The mission of development economics is, fundamentally, to explain why some communities are wealthier than others. This dissertation is a collection of two essays that make progress towards fitting together key pieces of the puzzle. My hope is that the findings will inform, not only researchers, but policymakers working to accelerate economic development.
To that end, the essays make three thematic contributions. First, they leverage data and experiments from the Middle East and North Africa (MENA). While MENA’s relevance to global markets is self-evident, to date economists have paid it less attention than other low- and middle-income regions. Second, the results advance the economic geography of development by exploring trade and forced migration. Third, the results advance the political economy of development by exploring corruption and the victims of conflict. These geographic and political factors are among the most important drivers of structural transformation, productivity growth, and poverty reduction.
In Chapter 1, joint with Nate Grubman and Jawaher Mbarek, I investigate corruption dynamics in international trade. Every year emerging markets import goods valued at more than $7 trillion, and in many countries shipments have to pass through corrupt customs administrations. Given these high stakes, policymakers require a deep understanding of both the causes and the effects of customs fraud. In addition, trade corruption can serve as a laboratory to study corruption writ large. One previously unexplored complexity is that bribe payers and bribe receivers often have repeated interactions. Given corruption’s characteristic counterparty risks and information asymmetries (not to mention the impossibility of contract enforcement), these long-running relationships likely matter for a wide variety of outcomes across a wide variety of contexts.

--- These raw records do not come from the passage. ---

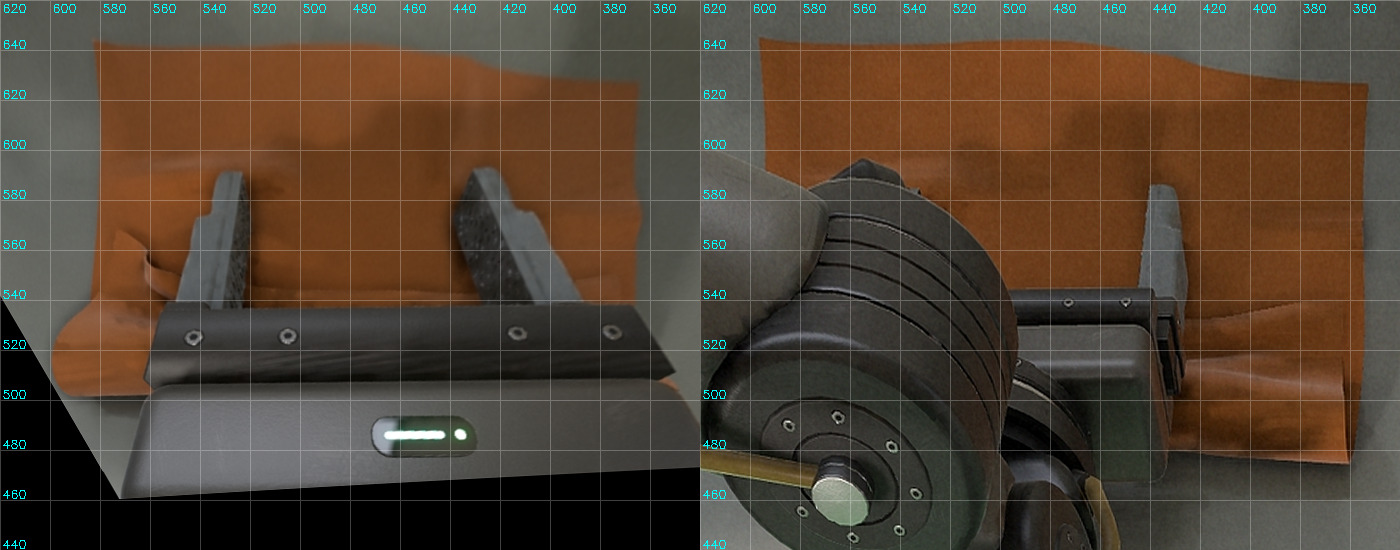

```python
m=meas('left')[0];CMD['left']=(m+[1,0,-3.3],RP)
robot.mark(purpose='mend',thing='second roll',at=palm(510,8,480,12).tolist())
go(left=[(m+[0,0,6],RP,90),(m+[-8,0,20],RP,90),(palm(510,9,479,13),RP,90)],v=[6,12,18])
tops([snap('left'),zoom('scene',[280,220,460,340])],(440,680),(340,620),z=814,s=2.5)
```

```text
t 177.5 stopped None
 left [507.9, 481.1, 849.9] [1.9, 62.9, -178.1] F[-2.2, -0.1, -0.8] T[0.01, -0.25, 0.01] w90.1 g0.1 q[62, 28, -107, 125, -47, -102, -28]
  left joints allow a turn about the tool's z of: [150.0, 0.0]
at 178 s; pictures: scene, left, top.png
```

To pursue these general learning objectives, we overcome the data and identification challenges inherent to investigating bribery: we build an original dataset on Tunisian customs transactions using an audit study to directly observe bribes, and we leverage a natural experiment in which a computer algorithm randomly assigns customs officials to import shipments. There are three sets of results. First, we show that bribery and tax evasion are widespread, that bribery is collusive (not coercive), and that age (but not gender) predicts officials’ corruptibility. Second, in line with a straightforward Nash Bargaining model, we show that the length of official/trader relationships increases tax evasion but decreases bribe amounts. Third, we zoom out to consider the larger macroeconomic implications and show that, in terms of lost tax revenue, bribery costs the Tunisian government 0.7% of GDP or $80 per citizen.

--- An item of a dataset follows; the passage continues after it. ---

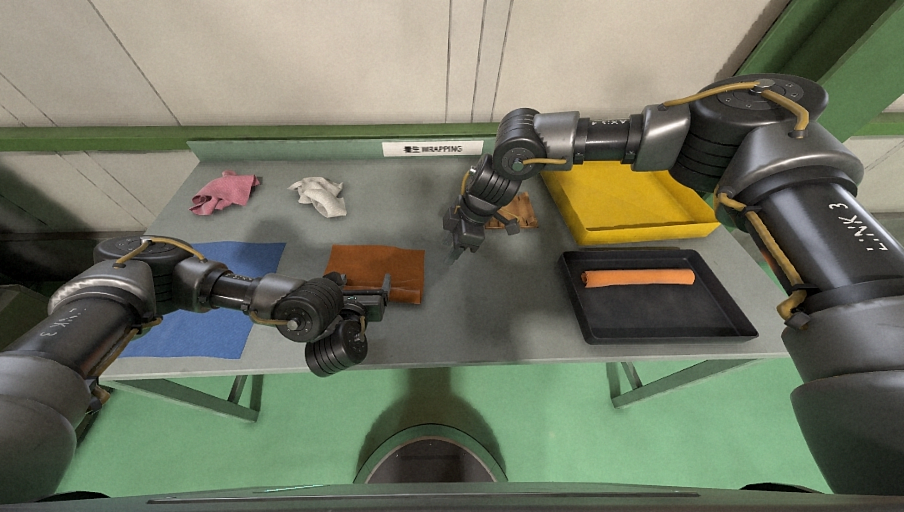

In Chapter 2, joint with Edward Miguel, Sandra V. Rozo, Emma Smith, and Sarah Stillman, I investigate affordable housing for forced migrants. There are 82 million forced migrants in the world today, and the vast majority reside in “host communities:” they live, work, and attend school in the same neighborhoods as the citizens of their host country. As both a cause and an effect of this arrangement, many governments, IGOs, and NGOs support these refugees’ shelter through either direct provision or rental assistance. However, the evidence on the welfare implications of housing subsidies is inconclusive for refugees in particular and for high-poverty populations in general. On the one hand, studies have shown that shelter assistance has the potential to provide, not just a roof overhead, but a number of downstream benefits. On the other hand, some studies have found null or even negative results, and it is often unclear whether the positive results are due to direct housing-quality effects or indirect neighborhood effects.

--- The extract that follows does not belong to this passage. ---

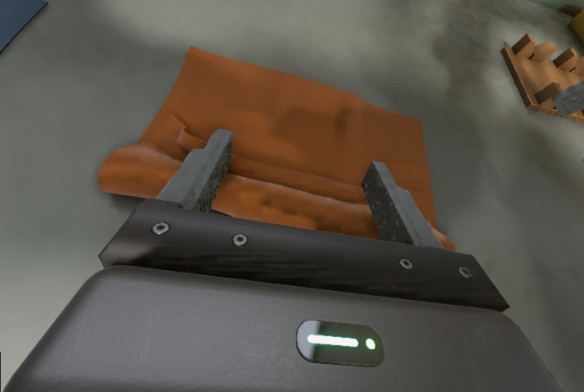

To fill this knowledge gap, we ran a randomized controlled trial (RCT) testing a program that provides housing support to Jordan’s Syrian refugees. The subsidies are large (approximately $190 per month) and are not vouchers; households can only use them for their current housing, allowing us to be among the first to identify housing-quality effects absent confounding neighborhood effects. There are three sets of results. First, we estimate the positive impacts of the program. Recipients experience improvements in their living situations, as well as better education and credit-market outcomes. Second, we observe that, while the program does not cause movement of households, it does cause movement between households. Recipients welcome new individuals into their homes, likely so that family, friends, and neighbors can take advantage of the upgraded housing. Third, we estimate the negative impacts of the program and argue that these unintended consequences likely follow from the endogenous household formation. For example, recipients are less food secure, consistent with having more mouths to feed.
Together, these studies have generalizable, actionable insights. Knowing that dynamics matter for corruption can help reform-minded governments decide which levers to pull as they attempt to enhance transparency. And the large economic cost of trade corruption implies a high return on investment for the governments that succeed. Our RCT reveals both the upside potential and the downside risk of large-scale affordable-housing interventions. By refining their design, implementation, and cost-effectiveness, policymakers could improve these programs and the lives of the vulnerable communities they serve.